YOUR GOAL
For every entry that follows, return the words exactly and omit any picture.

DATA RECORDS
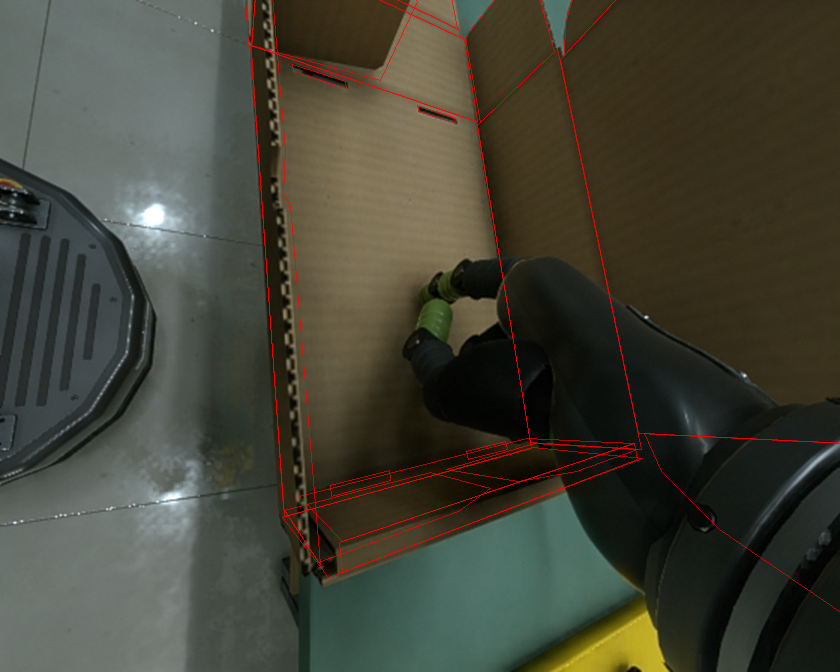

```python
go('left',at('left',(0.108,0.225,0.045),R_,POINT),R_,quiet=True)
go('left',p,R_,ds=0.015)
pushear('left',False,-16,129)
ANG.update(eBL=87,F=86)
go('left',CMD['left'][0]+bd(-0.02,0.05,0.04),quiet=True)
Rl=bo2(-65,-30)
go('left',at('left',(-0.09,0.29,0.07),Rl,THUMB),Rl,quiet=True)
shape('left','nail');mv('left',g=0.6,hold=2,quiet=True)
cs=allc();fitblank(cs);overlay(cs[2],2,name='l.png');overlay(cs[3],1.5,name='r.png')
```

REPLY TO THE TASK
```python
go('left',at('left',(0.108,0.225,0.045),R_,POINT),R_,quiet=True)
go('left',p,R_,ds=0.015)
pushear('left',False,-16,129)
ANG.update(eBL=87,F=86)
go('left',CMD['left'][0]+bd(-0.02,0.05,0.04),quiet=True)
Rl=bo2(-65,-30)
go('left',at('left',(-0.09,0.29,0.07),Rl,THUMB),Rl,quiet=True)
shape('left','nail');mv('left',g=0.6,hold=2,quiet=True)
cs=allc();fitblank(cs);overlay(cs[2],2,name='l.png');overlay(cs[3],1.5,name='r.png')
```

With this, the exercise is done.